А теперь смотрите, в одной из тех комнат прямо на паркете разросся огромный и дикий сад! Но это уже спустя несколько десятилетий. И все та же Старая Русса, по которой всё ходят и соблазнительная Грушенька, и неистовый безумец Митя Карамазов, и хитрец Смердяков то есть все те, кого поселил сюда Достоевский.
Ведь папа мне сам рассказывал, как видел их всех в самом раннем детстве. Своими глазами видел! Так и сказал!

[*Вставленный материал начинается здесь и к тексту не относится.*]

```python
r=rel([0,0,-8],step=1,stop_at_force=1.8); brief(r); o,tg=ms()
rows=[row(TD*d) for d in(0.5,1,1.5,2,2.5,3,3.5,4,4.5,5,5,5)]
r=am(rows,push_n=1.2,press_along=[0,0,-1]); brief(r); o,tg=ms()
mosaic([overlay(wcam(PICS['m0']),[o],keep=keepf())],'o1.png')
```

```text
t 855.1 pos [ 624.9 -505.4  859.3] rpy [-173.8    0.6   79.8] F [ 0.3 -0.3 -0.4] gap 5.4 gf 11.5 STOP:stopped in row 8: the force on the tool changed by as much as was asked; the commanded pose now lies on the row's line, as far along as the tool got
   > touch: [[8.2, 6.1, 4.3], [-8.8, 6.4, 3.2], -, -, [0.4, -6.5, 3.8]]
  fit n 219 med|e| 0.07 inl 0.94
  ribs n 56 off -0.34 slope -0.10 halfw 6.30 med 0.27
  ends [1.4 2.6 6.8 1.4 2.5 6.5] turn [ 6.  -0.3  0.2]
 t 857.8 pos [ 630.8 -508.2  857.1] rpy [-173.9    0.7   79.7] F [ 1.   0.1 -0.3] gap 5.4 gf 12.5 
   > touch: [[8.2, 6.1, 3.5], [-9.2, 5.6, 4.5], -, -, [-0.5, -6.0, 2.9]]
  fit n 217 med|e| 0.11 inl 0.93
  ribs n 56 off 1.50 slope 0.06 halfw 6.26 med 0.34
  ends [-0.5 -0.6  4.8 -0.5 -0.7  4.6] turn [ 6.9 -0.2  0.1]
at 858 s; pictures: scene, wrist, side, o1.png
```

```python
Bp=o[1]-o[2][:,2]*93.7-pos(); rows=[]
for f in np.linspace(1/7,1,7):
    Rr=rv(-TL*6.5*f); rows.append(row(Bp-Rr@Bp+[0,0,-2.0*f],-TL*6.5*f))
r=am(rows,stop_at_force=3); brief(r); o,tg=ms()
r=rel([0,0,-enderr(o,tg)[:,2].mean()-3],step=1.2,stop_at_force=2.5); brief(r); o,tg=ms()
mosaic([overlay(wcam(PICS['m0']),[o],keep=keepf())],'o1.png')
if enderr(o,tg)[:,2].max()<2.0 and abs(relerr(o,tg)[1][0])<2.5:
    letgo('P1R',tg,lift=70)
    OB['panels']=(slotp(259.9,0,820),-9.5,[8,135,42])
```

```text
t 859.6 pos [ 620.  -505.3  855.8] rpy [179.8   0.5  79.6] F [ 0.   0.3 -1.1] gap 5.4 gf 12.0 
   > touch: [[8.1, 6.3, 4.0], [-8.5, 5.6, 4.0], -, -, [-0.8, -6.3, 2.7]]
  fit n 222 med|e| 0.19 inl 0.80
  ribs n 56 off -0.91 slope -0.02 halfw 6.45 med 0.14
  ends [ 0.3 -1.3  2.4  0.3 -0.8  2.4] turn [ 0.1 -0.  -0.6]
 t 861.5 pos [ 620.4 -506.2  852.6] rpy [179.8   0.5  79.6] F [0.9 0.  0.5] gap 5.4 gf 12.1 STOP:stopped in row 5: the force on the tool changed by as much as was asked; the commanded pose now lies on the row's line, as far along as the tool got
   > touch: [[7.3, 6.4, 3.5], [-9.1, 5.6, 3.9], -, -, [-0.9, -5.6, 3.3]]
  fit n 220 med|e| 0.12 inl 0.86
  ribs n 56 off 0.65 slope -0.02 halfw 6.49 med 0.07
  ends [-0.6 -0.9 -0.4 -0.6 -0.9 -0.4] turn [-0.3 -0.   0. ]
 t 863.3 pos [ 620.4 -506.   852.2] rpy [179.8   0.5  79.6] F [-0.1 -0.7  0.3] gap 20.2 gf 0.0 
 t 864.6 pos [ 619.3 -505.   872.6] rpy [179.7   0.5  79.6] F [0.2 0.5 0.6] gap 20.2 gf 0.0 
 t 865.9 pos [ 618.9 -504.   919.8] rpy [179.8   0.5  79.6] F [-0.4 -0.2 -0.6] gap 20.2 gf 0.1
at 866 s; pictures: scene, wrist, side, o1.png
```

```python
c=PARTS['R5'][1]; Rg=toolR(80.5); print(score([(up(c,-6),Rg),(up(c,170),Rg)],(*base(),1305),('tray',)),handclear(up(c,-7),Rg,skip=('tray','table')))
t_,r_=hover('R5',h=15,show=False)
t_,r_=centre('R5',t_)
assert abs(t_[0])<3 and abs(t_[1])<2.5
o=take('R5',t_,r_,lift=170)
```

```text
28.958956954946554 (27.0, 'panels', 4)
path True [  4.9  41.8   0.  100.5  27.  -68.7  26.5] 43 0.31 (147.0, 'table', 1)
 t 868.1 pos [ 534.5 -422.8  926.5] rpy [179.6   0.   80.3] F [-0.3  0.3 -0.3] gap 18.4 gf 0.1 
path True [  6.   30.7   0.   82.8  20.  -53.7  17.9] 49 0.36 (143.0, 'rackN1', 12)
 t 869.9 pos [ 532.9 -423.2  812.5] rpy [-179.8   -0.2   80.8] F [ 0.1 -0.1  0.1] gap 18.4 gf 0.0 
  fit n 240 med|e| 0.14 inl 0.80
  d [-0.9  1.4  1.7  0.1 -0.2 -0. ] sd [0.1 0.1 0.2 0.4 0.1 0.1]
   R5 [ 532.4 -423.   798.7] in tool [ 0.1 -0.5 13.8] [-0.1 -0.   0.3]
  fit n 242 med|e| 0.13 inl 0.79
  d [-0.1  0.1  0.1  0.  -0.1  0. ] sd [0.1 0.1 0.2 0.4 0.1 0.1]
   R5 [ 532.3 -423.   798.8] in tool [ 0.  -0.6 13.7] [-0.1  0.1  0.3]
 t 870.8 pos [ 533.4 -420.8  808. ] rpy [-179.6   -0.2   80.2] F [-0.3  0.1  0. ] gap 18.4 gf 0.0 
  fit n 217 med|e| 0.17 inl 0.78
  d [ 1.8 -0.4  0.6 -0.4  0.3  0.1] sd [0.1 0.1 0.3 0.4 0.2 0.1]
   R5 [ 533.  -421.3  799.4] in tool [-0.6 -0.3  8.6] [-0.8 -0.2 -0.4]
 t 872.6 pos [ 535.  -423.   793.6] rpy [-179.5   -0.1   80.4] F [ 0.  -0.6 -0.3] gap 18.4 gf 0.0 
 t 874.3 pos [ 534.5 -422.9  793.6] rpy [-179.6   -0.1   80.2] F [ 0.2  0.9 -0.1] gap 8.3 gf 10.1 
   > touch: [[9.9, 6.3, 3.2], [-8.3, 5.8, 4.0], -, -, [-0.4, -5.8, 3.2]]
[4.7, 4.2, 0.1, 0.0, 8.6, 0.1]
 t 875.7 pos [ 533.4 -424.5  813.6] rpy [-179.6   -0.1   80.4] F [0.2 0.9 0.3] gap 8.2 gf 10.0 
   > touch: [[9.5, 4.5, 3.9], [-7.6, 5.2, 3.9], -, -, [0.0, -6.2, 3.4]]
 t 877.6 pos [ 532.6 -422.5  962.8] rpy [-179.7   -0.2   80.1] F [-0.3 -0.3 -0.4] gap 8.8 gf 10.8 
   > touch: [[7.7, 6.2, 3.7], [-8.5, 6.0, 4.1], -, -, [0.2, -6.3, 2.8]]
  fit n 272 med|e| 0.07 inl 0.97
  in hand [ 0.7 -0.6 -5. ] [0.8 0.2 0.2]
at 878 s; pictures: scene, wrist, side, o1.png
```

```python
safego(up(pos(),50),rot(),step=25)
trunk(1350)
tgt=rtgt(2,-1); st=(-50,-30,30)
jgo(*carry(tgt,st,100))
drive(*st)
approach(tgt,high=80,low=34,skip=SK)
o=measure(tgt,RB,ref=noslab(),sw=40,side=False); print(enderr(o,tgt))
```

Посреди комнаты этой, в глубине сада, дрожит мутный пруд! Там на корточках сидит мальчик с немного оттопыренными ушами. Он внимательно вглядывается в воду.
Небо было в пруде, и первый немецкий самолет с крестиками на крыльях появился тоже как будто из самой глубины пруда. А потом пруд задрожал, задрожала его поверхность, и двойник того самолета с крестиками на крыльях, который пришел из пруда, оказался наверху. Все хватали детей за руки и куда-то их волокли и даже не давали посмотреть на самолет. А ведь это же самое интересное. Отчего же они так боялись? Но потом он — Мотя, то есть папа, — понял, почему они так боятся. И ему сказали — дом взлетел в воздух. Это было уже вечером, когда почему-то стали жить у соседей. И папа, то есть Мотя, представлял себе летающий дом, дом, который летит над Европой и над Африкой.